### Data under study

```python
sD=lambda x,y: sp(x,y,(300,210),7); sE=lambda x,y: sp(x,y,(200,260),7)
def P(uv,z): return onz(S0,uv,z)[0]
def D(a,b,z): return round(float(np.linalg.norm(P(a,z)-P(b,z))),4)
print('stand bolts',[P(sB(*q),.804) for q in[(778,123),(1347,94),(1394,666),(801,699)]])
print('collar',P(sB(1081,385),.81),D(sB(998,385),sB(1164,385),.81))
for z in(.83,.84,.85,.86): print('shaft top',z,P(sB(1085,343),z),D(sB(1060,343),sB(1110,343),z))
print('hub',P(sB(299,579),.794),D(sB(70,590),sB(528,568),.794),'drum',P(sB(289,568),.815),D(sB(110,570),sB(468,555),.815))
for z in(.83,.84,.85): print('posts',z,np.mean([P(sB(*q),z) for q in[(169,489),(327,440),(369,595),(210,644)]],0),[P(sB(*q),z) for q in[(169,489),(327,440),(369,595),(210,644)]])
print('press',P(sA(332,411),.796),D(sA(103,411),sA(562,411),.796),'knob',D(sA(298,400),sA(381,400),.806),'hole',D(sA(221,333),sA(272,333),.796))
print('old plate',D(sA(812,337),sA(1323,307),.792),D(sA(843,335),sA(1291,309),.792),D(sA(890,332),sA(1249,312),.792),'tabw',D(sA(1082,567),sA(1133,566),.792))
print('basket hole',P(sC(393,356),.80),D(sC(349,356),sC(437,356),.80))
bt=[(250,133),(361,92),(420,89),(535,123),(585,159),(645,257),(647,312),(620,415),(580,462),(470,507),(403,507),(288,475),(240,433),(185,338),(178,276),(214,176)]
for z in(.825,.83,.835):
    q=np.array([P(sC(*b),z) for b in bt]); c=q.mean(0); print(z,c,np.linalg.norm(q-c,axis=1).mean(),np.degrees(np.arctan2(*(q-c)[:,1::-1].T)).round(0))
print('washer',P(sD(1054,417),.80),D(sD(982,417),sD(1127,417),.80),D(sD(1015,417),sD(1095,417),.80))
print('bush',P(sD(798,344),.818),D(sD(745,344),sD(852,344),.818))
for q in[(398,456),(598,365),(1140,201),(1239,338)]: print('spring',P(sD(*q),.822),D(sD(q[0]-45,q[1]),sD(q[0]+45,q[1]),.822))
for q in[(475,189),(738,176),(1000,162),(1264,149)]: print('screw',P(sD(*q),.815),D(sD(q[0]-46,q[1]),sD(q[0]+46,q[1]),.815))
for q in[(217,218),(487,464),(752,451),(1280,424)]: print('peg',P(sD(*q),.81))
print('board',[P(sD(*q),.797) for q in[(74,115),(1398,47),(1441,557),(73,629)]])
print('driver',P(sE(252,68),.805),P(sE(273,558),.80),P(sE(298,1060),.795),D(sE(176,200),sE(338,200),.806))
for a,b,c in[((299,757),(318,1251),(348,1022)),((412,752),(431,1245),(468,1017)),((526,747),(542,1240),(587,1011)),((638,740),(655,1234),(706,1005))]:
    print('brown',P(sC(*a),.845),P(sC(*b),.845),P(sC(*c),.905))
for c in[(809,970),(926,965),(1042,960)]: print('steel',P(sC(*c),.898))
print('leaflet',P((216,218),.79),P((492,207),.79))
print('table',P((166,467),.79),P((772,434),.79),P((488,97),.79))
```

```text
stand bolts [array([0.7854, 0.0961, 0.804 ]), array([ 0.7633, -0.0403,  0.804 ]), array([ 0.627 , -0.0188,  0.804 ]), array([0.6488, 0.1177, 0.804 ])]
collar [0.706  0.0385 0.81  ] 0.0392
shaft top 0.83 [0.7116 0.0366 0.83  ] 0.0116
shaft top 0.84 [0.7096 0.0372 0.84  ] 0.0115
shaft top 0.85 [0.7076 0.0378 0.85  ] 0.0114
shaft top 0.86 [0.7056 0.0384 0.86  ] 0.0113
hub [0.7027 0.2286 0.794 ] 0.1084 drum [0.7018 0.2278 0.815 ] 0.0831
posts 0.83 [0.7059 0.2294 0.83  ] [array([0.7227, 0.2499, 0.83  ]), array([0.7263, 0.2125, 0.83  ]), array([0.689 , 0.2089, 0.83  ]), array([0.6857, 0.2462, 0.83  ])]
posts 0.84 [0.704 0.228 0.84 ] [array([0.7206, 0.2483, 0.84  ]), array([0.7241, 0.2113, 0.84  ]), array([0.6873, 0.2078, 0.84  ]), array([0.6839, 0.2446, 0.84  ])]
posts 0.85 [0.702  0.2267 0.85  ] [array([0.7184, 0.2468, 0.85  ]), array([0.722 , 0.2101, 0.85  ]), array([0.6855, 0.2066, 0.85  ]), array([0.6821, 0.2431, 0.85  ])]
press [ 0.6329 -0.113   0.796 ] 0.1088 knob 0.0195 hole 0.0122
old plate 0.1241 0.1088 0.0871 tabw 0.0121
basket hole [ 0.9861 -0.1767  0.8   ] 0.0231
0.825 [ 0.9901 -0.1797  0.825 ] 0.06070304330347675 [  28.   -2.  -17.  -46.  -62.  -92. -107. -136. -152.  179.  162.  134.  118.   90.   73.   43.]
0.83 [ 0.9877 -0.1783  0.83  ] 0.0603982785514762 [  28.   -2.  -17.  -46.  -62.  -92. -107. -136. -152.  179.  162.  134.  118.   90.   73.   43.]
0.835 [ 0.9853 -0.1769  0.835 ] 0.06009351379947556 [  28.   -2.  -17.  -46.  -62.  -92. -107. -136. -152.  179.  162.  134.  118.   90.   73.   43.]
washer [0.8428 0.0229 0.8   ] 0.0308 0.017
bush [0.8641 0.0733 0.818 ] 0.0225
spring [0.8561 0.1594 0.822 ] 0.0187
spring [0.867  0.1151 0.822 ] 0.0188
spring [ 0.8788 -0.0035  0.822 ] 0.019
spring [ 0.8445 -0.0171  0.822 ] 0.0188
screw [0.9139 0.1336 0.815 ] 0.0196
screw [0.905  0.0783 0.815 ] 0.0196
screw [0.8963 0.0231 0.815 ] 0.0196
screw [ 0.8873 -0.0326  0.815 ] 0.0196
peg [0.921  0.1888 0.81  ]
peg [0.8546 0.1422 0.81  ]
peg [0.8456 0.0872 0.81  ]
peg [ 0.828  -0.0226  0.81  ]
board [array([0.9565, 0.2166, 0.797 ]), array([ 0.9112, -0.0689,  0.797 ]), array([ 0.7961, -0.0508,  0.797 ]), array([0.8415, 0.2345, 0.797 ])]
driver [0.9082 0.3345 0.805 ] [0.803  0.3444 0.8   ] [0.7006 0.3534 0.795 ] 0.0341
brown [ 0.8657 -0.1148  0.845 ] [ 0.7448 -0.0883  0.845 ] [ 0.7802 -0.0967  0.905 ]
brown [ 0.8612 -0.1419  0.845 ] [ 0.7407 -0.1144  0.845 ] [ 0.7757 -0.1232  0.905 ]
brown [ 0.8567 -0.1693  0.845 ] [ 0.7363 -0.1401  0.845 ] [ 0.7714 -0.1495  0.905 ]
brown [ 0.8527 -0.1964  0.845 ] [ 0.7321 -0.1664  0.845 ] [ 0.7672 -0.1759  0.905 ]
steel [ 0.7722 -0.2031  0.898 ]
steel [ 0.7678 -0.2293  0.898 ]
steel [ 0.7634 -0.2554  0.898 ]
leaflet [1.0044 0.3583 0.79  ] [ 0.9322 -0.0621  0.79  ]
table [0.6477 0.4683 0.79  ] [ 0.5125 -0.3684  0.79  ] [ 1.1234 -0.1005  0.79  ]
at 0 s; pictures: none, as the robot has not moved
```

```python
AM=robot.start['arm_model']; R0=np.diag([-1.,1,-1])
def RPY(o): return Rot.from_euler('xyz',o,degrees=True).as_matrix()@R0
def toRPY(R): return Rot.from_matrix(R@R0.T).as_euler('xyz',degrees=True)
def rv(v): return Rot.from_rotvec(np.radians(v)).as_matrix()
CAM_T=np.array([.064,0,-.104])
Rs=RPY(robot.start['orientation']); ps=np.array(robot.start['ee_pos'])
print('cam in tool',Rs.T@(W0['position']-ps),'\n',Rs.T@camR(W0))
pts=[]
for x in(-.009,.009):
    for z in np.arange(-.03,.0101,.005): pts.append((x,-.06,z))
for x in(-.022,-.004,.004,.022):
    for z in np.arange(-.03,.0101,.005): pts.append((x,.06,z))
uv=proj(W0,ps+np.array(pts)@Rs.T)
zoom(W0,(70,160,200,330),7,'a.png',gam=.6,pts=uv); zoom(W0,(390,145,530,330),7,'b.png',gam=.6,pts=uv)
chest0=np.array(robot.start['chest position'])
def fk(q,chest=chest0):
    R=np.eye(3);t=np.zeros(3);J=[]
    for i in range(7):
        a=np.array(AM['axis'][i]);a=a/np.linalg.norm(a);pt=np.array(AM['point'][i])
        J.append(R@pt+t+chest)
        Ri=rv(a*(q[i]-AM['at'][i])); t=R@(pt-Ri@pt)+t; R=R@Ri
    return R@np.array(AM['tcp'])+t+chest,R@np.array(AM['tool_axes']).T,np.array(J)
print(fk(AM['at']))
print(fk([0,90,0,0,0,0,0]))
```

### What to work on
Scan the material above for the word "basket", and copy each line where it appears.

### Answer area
print('basket hole',P(sC(393,356),.80),D(sC(349,356),sC(437,356),.80))
basket hole [ 0.9861 -0.1767  0.8   ] 0.0231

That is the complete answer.